After the editing process, whether a price is coded as a gain or a loss likely influences consumers’ preference and subsequent purchase decisions. From a cognitive perspective, Tversky and Kahneman (1991) found that a loss looms larger than an equivalent gain. In other words, the degree of pain associated with an outcome above a reference state is much greater than the degree of joy associated with the same level of outcome below the reference state. Some studies have suggested that losses are twice as powerful as gains (Abdellaoui, Bleichrodt, and Paraschiv 2007; Tversky and Kahneman 1992). Thus, people prefer avoiding losses to acquiring the same amount of gains (Tversky and Kahneman 1991). This tendency is termed loss aversion.
Composite price and prospect theory
Composite price refers to the total sacrifice a consumer makes for a product/service (Zeithaml 1988). Crompton (2016) suggested that from a consumer’s perspective, prices consist of multiple components beyond the monetary payment of the product or service. For instance, a hotel room might be priced at $150, but in order to go to a destination, tourists need to pay for multiple other things (e.g., flight, gas, food/drinks). Moreover, monetary costs are just one component of the composite price. Nonmonetary costs associated with this trip could include time (e.g., planning, waiting) and effort (e.g., planning, searching, and booking) (Crompton 2016).
The effects of composite price on consumption behavior can be explained by the sunk costs effects. Sunk costs refer to the costs that have already been incurred and cannot be recovered (Park and Jang 2014). For example, in a travel consumption context, money spent on prepaid tourism services such as flight tickets represents sunk costs. Classical economic theory argues that rational individuals would not consider historical costs when making decisions because historical costs are irrelevant to the incremental payoffs of future decisions. However, an abundant amount of evidence demonstrates that consumer decision making is affected by sunk costs (Navarro and Fantino 2009; Park and Jang 2014), which is considered an irrational economic behavior (Arkes and Blumer 1985). This phenomenon is called sunk cost effects. Sunk costs effects refer to humans’ tendency to continue an endeavor, regardless of its merits, once an investment in money, effort, or time has been made (Arkes and Blumer 1985).

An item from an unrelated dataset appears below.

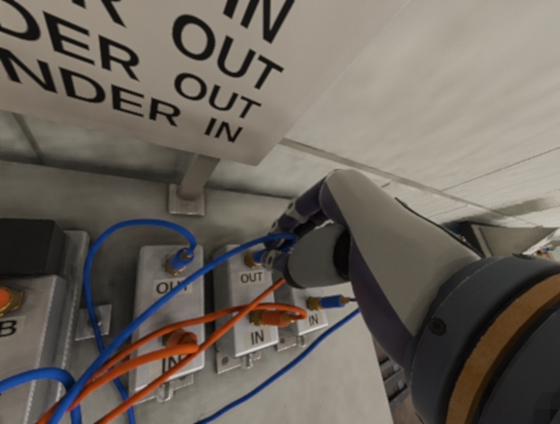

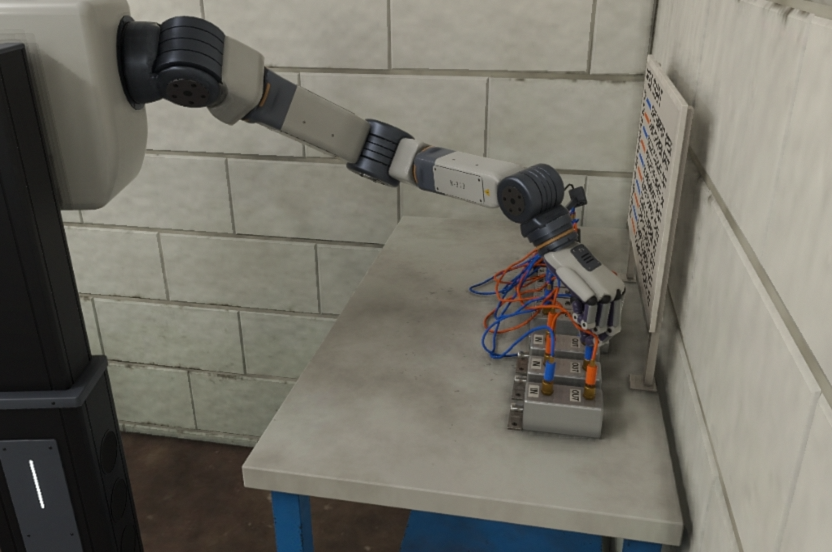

Prospect theory has been suggested to be a relevant theory for explaining the sunk cost effects (Arkes and Blumer 1985; Thaler 1980). Prospect theory suggests that choices are not evaluated in terms of final payoffs, but in relation to a reference point. Sunk costs made in the past are generally considered as a loss for decision-makers (Arkes and Blumer 1985). Because of loss aversion, individuals may intend to take irrational actions, by either sticking to the previous endeavor or getting involved in risk-seeking behavior, to avoid losses and/or to decrease the psychological pain of losses.
Past research has examined how the size of prior investment/purchase influences the decision making of future purchases (Park and Jang 2014; Stevens, More, and Markowski-Lindsay 2014; Jang, Mattila, and Bai 2007). For instance, Jang, Mattila, and Bai (2007) found that when a high membership fee was paid for a restaurant, customers chose to continue their patronage with the restaurant regardless of whether its competitor provided superior services with a free membership. However, no research in this area has investigated the effect of composite price in a tourism context.

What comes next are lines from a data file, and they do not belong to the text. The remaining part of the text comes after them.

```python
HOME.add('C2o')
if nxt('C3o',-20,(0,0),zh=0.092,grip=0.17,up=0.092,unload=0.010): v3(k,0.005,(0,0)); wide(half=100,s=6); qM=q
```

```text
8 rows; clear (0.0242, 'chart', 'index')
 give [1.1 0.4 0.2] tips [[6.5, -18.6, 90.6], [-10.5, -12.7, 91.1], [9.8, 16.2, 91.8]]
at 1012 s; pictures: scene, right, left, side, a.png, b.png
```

Tourism products are multicomponent by nature. The money that a tourist has spent on one trip component, such as flight tickets, becomes sunk costs for that trip once payment is made (Dharmaratne and Brathwaite 1998). Sunk costs suggest that compared to those who have made a small prepayment on one trip component (e.g., drive travel), tourists who have made a larger investment (e.g., flight) have a higher tendency to proceed with a new purchase (tendency to continue an endeavor) and that this tendency is stronger when the purchase decision is further justified by a deal or perceived savings induced by left-digit pricing (Arkes and Blumer 1985; Thaler 1980). Thus, the effect of left-digit pricing on one’s perceptions of value and purchase intentions might depend on the investment size that a tourist has made.

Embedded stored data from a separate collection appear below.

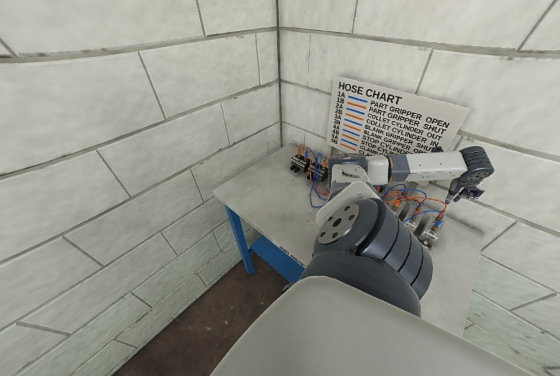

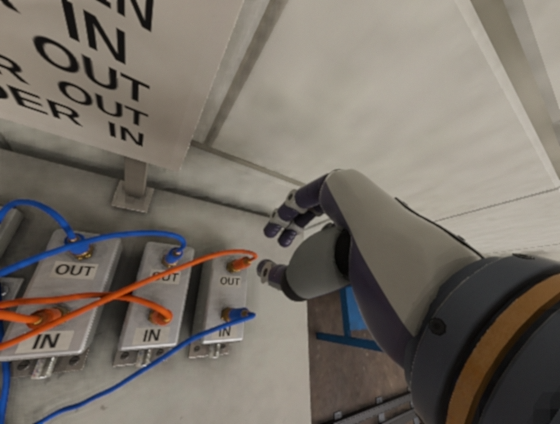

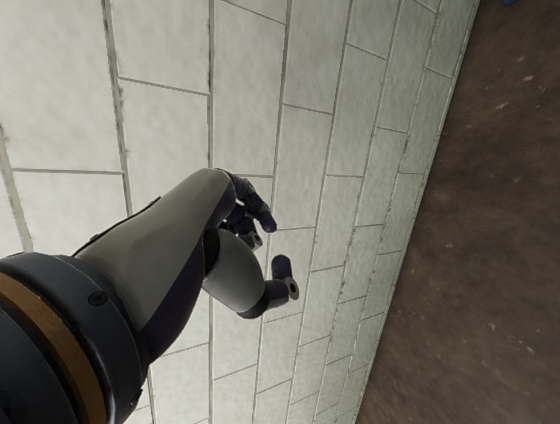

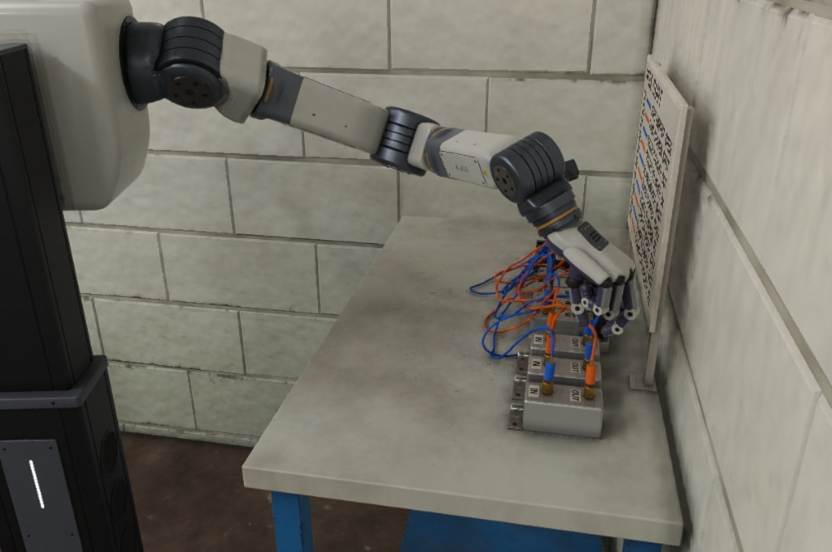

Price level and diminishing sensitivity
The third tenet of prospect theory is diminishing sensitivity, which states that the marginal value of losses and gains decreases with their size. The diminishing sensitivity principle of prospect theory essentially echoes Weber’s law of psychophysics. Weber’s law states that the magnitude of responses to a change in a stimulus (e.g., left-digit pricing) is inversely proportional to the initial stimulus (e.g., the price level). Similarly, diminishing sensitivity posits that with the same amount of price differences (i.e., discount or premium), the higher the price level is, the smaller the psychological utility that a consumer will derive from the discount. That is, people’s perception of the difference between $10 and $15 is larger than the difference between $150 and $155.
This pattern was observed by Grewal and Marmorstein (1994). They surveyed customers who recently bought a TV, VCR, or microwave and found that consumers’ intentions to do a price search were a function of the expected savings relative to the purchase price. Consumers were more willing to spend time comparing prices when the expected savings accounted for a larger proportion of the purchase price. This finding indirectly supports the notion that the psychological utility that a consumer derives from a fixed amount of saving is inversely related to the price of the item.
Tversky and Kahneman (1985, p. 121) examined the diminishing sensitivity principle by conducting the following experiment:
Scenario 1: Imagine that you are about to purchase a calculator for $15. The calculator salesman informs you that the calculator you wish to buy is on sale for $10 at the other branch of the store, located twenty minutes’ drive away. Would you make the trip to the other store?
Scenario 2: Imagine that you are about to purchase a calculator for $125. The calculator salesman informs you that the calculator you wish to buy is on sale for $120 at the other branch of the store, located twenty minutes’ drive away. Would you make the trip to the other store?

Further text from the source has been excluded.